Title: Re: Flight MH370 Post by: Cyrrex on March 21, 2014, 03:11:34 AM Yeah, I guess I stopped caring a while ago. It is strange how we as humans deal with this sort of thing. People can starve by the thousands and we barely bat an eye, and yet a plane crashes every once in a while and it's like the world comes to a complete halt. Sure, it is a tragedy, and these families could use some closure. But still, thousands of smaller tragedies happen all the time and we all but ignore them.
I chalk it up to our instinctive fear of flying, combined with the thought that someone may have actually done something like this on purpose. No wonder terrorist target airplanes as much as they do: because it scares the shit out of us. Title: Re: Flight MH370 Post by: lamaros on March 21, 2014, 04:49:19 AM I have no fear of flying at all. It's just the mystery.

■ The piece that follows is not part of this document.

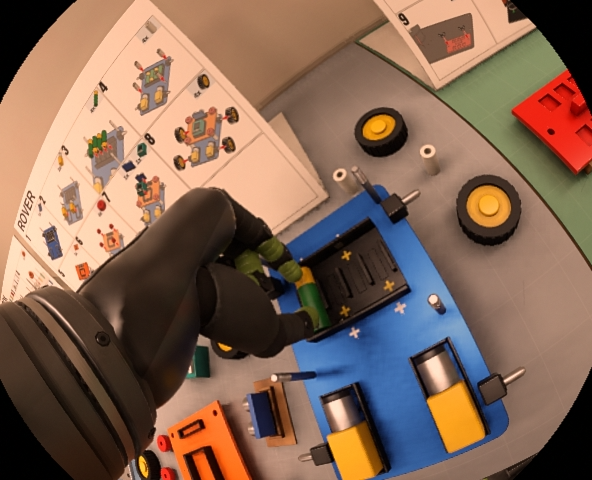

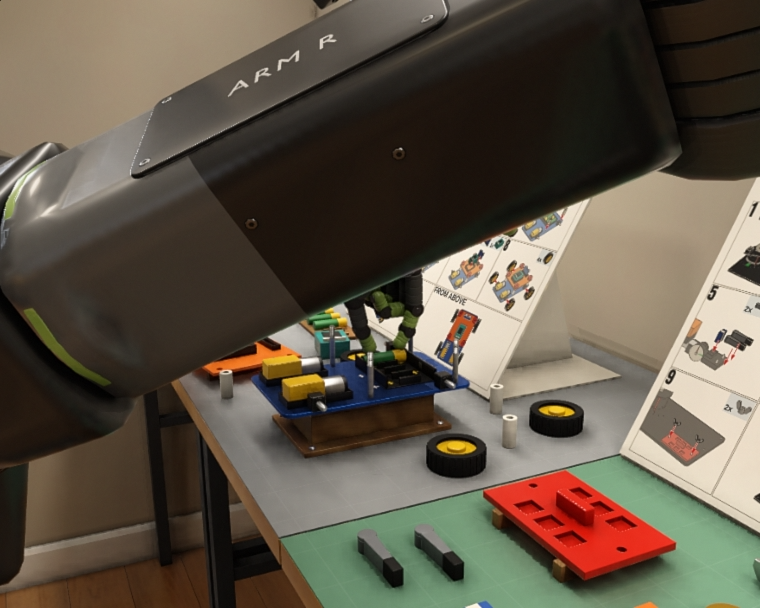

Title: Re: Flight MH370 Post by: Ironwood on March 21, 2014, 07:56:07 AM Yeah, I was interested in the mystery at first too, but now it's all 'Fuck it, we're in 2014 and we can't even locate a massive fuck off plane in under 48 hours, so who gives a shit'. As long as Liam Fucking Neeson was onboard, the passengers will be all right.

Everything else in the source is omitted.